Meu caro SLGS, vejo que abusei na dose de ironia que usei na resposta a opjj. É evidente - e estava pressuposto no comentário aos comentários, julgava eu - que é ainda mais difícil de aceitar a falta de equidade na distribuição quando há menos para distribuir. Já aqui, de alguma sorte em contracorrente, defendi, por exemplo, um teto para as pensões suportadas pela comunidade.
Eu compreendo o texto todo e concordo com tudo. Mas compreendo perfeitamente a posição dos deputados do PSD/Madeira.
A "politização" do tribunal é uma coisa, aquilo que se passa é outra completamente diferente. Tem outro nome.

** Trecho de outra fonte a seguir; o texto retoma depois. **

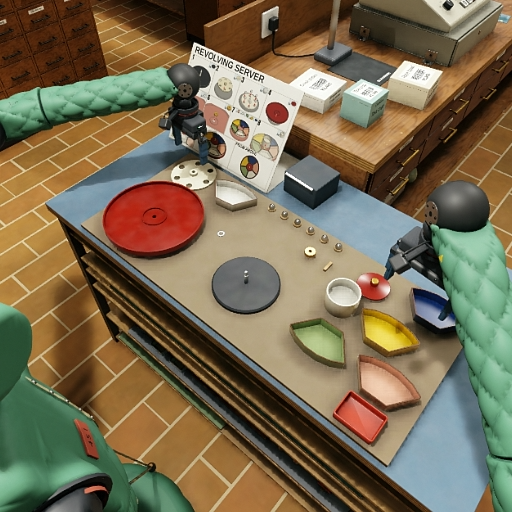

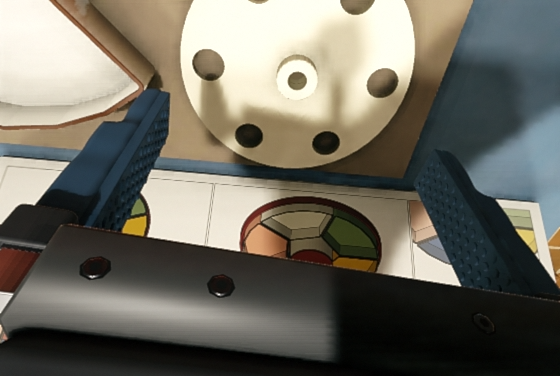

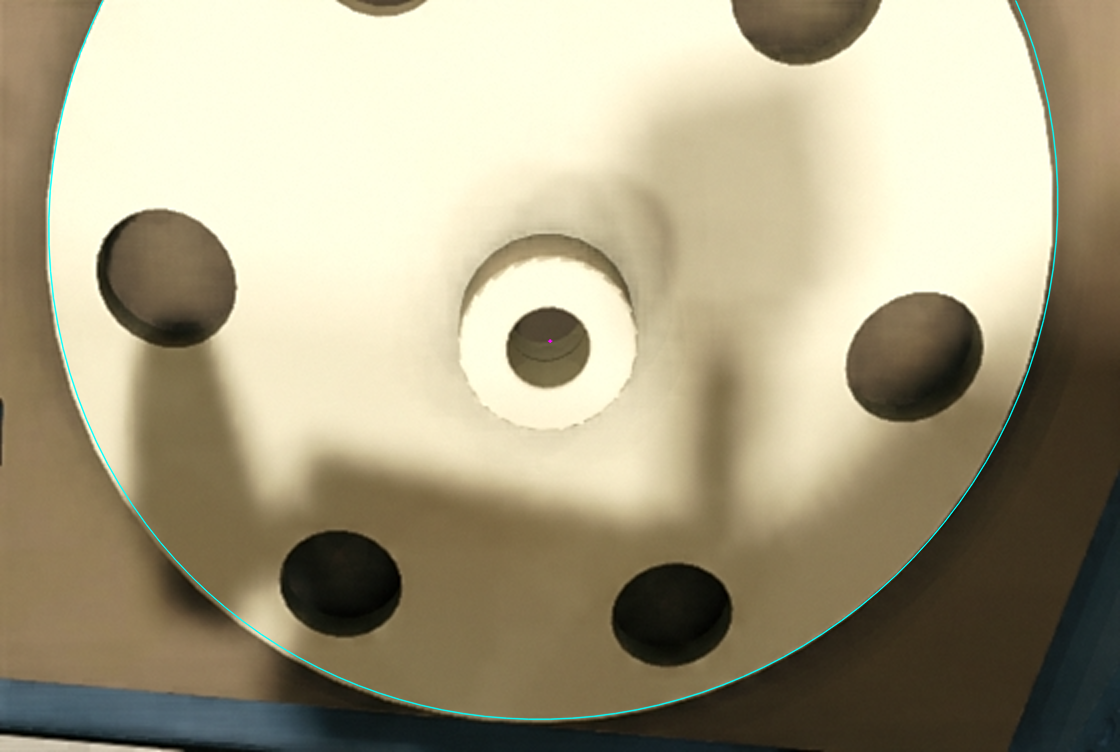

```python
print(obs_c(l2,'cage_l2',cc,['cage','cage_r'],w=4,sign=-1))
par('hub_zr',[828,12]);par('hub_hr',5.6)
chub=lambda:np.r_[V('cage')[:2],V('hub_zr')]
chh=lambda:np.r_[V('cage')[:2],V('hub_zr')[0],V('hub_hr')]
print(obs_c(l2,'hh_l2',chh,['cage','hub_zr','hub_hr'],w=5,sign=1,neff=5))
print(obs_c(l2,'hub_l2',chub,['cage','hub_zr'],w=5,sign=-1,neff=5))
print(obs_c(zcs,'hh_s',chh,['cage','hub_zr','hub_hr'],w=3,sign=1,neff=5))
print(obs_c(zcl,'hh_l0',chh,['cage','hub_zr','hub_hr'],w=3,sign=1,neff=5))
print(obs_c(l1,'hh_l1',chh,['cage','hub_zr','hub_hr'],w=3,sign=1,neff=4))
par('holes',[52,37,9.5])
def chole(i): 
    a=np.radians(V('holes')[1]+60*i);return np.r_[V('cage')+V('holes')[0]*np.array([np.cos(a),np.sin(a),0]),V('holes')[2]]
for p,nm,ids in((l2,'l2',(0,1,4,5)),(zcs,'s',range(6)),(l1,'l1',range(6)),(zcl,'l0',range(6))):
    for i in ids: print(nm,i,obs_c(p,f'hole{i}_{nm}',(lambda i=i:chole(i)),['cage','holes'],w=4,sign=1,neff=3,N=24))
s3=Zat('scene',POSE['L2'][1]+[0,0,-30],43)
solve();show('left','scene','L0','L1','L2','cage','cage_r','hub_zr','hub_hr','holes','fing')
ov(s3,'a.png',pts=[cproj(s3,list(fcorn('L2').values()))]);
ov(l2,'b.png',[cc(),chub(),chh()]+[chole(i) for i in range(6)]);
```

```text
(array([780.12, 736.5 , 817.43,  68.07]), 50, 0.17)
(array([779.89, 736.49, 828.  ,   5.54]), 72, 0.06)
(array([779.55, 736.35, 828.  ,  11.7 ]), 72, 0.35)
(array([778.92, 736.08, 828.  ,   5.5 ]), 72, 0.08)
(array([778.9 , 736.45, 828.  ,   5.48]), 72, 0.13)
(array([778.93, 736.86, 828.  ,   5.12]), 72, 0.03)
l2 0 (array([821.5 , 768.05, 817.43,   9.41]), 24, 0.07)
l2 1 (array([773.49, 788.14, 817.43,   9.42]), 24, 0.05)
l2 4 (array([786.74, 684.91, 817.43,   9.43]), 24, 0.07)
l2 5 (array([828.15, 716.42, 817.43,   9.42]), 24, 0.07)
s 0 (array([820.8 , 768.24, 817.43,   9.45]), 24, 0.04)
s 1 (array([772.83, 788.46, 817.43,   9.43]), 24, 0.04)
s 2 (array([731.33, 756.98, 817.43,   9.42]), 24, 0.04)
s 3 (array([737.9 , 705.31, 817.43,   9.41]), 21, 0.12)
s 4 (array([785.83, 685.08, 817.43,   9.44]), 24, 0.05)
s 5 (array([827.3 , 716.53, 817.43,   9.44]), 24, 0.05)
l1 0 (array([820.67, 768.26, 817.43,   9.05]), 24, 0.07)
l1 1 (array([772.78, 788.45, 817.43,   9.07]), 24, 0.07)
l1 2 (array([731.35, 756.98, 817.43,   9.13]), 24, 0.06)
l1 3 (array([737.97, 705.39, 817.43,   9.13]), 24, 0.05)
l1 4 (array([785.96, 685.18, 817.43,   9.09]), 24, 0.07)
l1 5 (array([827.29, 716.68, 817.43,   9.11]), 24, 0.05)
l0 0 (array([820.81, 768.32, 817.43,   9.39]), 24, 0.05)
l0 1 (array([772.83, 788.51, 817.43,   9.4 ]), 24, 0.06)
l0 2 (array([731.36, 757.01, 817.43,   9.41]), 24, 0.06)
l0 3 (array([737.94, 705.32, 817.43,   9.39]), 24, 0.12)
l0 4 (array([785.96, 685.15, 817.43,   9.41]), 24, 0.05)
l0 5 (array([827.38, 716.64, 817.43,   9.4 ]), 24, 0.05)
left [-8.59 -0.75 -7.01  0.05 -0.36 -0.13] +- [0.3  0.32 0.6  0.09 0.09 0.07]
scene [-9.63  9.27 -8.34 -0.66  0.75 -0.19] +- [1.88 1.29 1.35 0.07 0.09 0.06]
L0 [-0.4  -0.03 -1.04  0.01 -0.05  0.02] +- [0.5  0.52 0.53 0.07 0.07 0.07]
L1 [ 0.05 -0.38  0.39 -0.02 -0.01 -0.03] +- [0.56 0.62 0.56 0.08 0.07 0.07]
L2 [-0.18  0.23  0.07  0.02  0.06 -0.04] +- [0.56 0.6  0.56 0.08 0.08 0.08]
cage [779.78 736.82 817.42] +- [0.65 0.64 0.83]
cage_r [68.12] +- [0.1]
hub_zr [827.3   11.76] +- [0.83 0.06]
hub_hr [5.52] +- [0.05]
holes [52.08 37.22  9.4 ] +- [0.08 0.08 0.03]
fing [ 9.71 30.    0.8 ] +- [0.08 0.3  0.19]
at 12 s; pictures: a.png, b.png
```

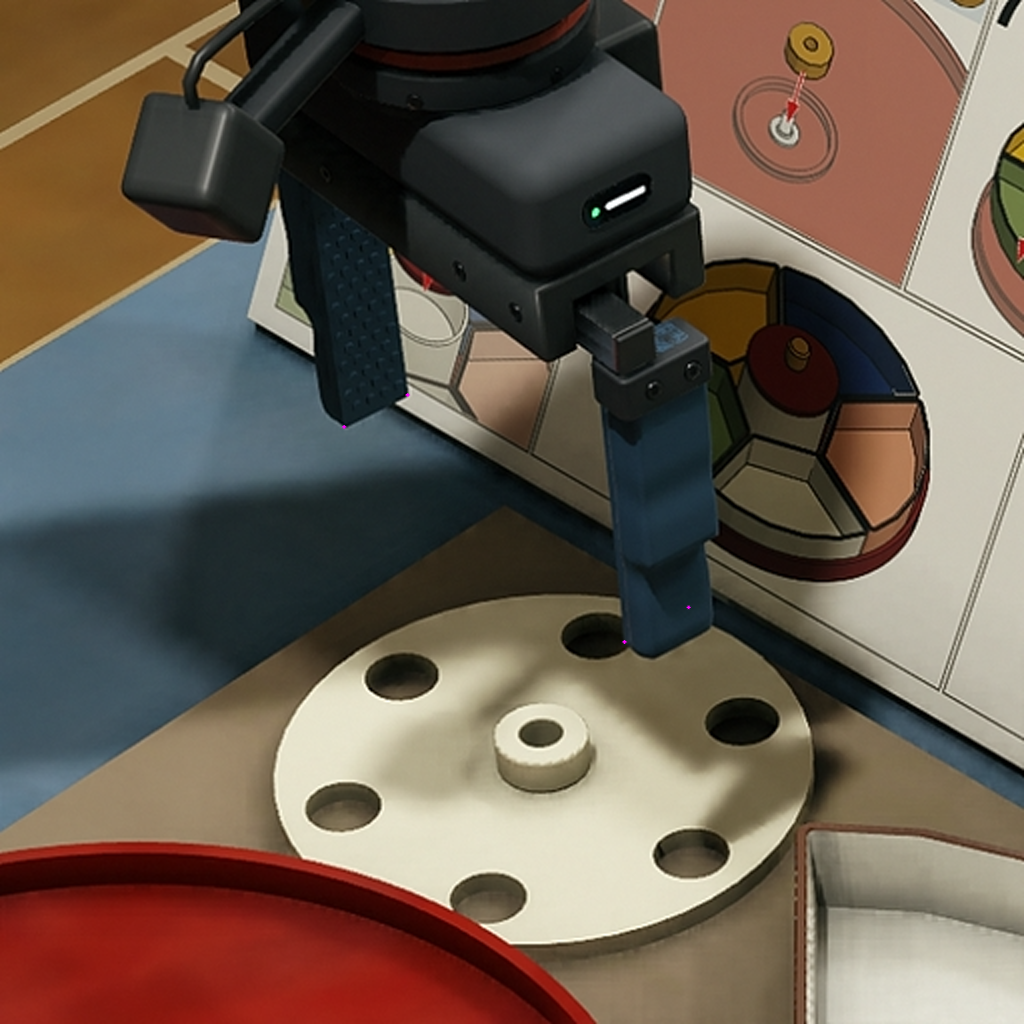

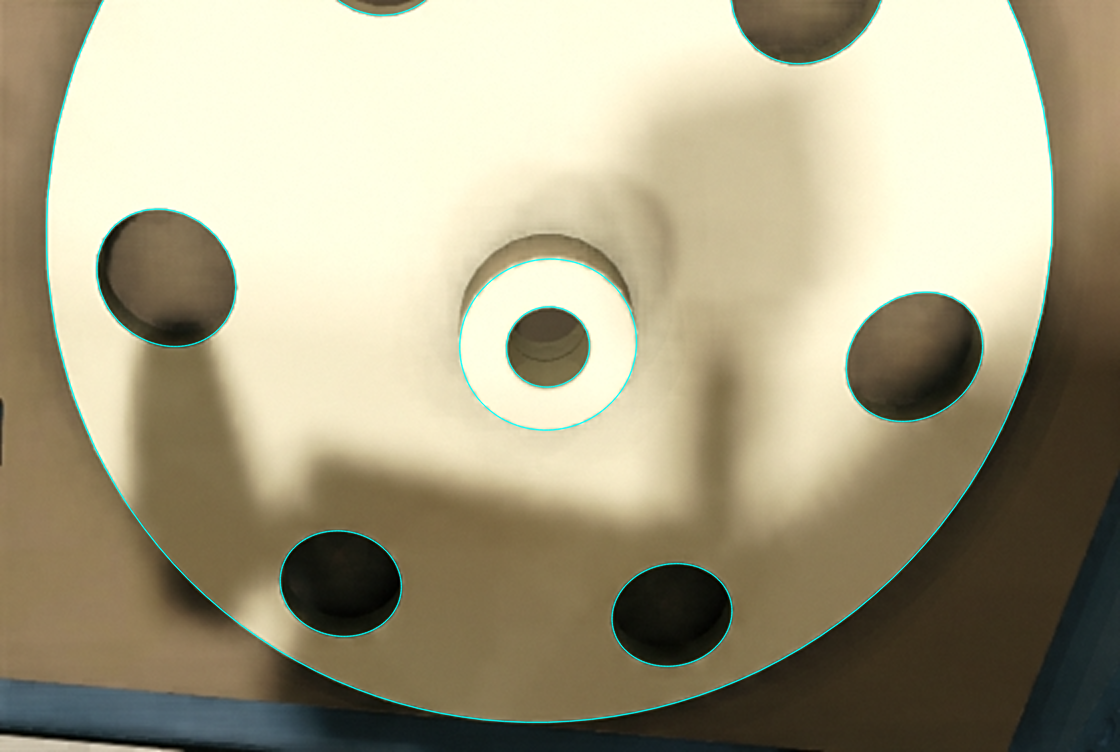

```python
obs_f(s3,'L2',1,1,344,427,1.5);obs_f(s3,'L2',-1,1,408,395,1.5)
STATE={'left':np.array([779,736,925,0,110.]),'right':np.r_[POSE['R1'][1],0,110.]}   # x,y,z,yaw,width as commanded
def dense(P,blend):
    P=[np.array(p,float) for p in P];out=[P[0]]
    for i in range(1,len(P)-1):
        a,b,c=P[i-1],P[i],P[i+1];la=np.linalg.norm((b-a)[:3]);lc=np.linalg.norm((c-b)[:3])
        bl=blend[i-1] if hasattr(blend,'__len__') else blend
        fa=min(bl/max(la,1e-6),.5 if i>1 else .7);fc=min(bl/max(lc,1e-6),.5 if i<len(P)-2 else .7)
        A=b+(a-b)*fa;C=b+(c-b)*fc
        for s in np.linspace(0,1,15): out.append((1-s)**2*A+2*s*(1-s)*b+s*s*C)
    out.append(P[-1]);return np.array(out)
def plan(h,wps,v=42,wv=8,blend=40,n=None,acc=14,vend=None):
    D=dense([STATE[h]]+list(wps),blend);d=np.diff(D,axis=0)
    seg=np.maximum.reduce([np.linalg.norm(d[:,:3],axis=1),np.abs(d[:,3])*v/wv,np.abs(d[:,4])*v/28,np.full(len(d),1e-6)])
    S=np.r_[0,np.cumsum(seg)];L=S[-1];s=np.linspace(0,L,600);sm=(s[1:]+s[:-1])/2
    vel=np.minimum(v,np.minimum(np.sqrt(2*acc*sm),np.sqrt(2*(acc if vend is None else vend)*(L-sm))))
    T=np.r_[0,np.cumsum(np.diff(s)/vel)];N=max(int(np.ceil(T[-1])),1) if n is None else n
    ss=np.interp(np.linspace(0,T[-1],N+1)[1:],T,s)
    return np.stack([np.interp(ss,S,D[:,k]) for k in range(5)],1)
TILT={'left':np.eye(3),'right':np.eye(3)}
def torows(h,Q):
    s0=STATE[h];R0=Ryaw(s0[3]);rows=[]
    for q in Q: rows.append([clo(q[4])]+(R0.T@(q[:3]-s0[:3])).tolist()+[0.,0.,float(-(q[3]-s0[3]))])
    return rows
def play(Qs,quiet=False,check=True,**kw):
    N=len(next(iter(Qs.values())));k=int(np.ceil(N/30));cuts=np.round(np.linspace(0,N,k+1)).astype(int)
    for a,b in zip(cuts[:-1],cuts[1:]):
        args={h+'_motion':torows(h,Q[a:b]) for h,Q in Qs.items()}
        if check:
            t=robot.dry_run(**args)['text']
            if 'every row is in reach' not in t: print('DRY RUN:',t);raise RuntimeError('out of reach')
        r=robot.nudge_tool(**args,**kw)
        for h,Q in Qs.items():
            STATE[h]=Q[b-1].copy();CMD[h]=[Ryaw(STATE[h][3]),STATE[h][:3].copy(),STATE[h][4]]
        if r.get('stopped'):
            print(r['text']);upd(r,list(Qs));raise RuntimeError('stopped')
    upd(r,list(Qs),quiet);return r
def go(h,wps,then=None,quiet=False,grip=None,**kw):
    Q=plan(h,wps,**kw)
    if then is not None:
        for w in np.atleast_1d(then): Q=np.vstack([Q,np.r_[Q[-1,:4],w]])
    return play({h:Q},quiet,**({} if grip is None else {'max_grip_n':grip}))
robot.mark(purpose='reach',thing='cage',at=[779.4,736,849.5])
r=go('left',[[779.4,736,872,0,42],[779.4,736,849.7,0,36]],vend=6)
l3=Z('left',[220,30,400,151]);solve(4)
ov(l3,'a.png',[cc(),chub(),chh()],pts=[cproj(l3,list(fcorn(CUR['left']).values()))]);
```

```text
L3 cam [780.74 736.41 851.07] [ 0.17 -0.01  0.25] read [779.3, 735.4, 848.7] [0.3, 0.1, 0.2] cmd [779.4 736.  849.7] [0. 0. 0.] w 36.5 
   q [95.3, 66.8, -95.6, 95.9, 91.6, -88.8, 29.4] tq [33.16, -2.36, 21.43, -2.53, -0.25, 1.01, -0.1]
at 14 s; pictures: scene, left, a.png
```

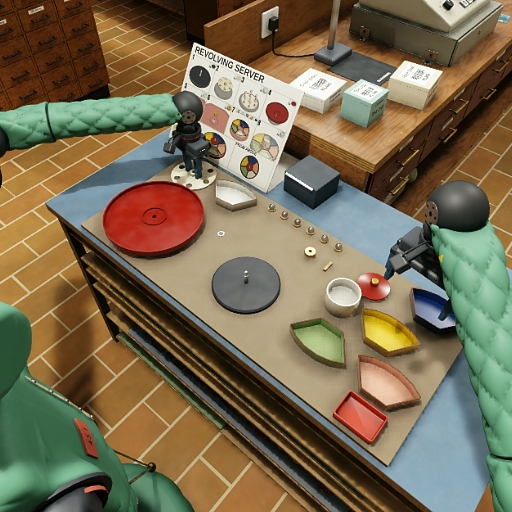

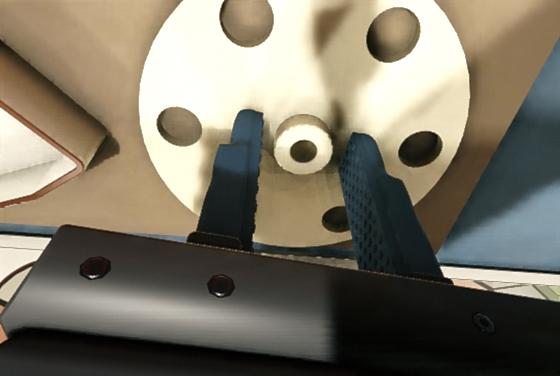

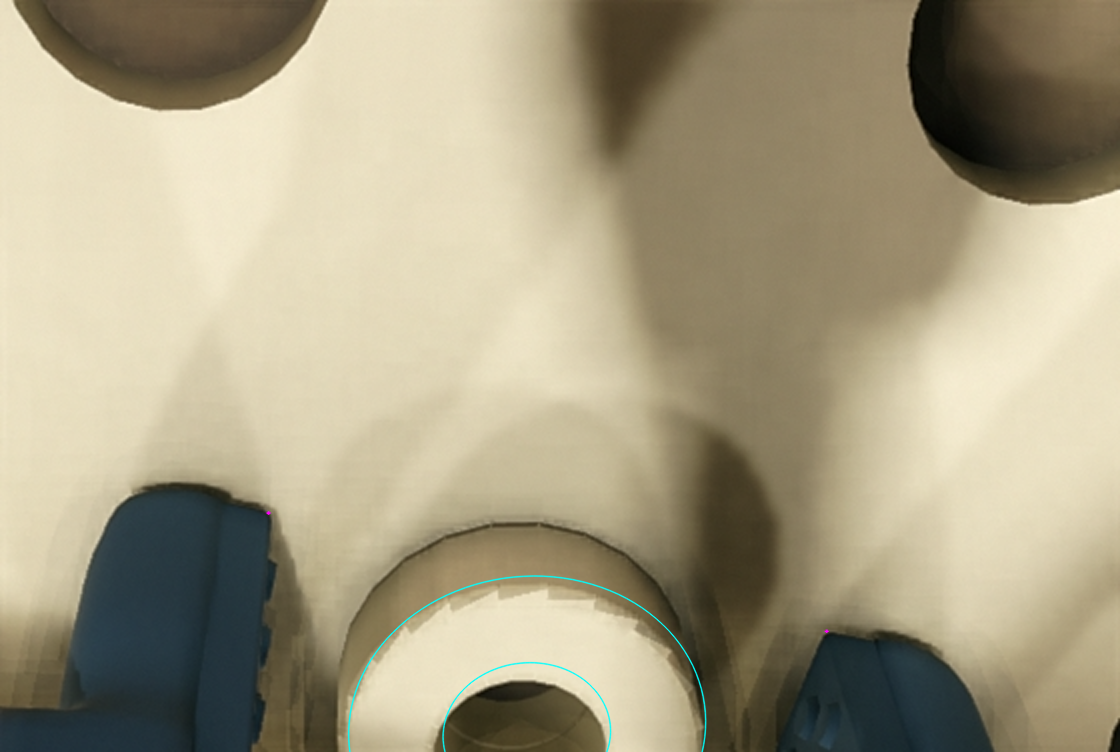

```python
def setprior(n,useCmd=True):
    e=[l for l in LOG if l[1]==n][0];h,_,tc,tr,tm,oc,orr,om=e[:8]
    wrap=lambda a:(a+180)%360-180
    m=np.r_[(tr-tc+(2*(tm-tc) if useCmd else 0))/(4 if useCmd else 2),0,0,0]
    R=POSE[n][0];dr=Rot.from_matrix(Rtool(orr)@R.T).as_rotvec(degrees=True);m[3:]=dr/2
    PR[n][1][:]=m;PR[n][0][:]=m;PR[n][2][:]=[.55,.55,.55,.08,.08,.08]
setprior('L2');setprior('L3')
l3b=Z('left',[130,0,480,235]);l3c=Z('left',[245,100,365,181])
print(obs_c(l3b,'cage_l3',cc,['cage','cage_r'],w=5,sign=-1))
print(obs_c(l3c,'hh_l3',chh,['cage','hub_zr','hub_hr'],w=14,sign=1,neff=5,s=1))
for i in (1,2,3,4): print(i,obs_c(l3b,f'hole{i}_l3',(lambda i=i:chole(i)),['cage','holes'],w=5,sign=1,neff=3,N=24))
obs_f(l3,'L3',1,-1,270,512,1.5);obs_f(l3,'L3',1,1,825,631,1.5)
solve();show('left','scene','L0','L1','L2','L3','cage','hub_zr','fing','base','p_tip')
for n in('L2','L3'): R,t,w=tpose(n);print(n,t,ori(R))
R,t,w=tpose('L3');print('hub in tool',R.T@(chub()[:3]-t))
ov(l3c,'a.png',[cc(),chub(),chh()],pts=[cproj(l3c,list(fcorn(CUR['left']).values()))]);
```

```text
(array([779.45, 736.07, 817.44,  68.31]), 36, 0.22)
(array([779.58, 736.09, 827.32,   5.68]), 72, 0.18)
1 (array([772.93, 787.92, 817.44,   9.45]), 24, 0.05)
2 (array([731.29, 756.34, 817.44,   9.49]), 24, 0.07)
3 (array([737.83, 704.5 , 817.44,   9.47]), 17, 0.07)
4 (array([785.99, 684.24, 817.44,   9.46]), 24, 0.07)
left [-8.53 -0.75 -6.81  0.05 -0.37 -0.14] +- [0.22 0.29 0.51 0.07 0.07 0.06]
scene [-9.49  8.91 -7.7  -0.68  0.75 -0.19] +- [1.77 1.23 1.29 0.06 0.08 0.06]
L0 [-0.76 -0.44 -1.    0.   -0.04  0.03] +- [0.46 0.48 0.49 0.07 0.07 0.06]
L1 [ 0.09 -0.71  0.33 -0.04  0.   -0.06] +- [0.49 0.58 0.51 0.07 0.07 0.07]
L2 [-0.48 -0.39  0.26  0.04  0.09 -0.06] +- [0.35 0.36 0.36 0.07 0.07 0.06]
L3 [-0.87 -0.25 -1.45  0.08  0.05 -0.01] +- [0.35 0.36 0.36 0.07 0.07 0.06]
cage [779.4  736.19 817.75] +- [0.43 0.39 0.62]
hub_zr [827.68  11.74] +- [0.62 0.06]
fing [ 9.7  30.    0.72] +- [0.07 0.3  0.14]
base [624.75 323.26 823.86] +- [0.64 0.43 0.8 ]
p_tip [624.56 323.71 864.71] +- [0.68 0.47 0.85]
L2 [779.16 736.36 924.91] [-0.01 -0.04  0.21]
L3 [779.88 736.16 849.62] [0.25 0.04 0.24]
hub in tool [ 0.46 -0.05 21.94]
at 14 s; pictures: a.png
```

Não estamos a falar de originalidades portuguesas em nenhum dos pontos que andam a ser tratados, a constituição não tem nenhuma originalidade nos princípios levantados pelo PR e pelo TC. Nenhuma. Mas só nós é que temos um problema. Por isso, se o problema não está de um lado, está de outro. Se aquilo que foi decidido é para ser seguido em decisões posteriores, então a proposta de se acabar com o TC é mesmo a única maneira da república sobreviver.
Ah, e se não há originalidade nos princípios fundamentais, então o TC pode bem ser uma entidade externa.
Olhe que não tinha visto "a coisa" por esse ângulo, caro Dr. José Mário. Mas sim senhor, essa é uma conclusão a que se pode chegar, sem correr o risco de errar... por muitos.
;)))
E eu que pensava que aquela ilha é como um barco florido que navega no oceano, afinal... um barco, é. Mas as "flores" é que talvez não possuam o colorido que se imagina.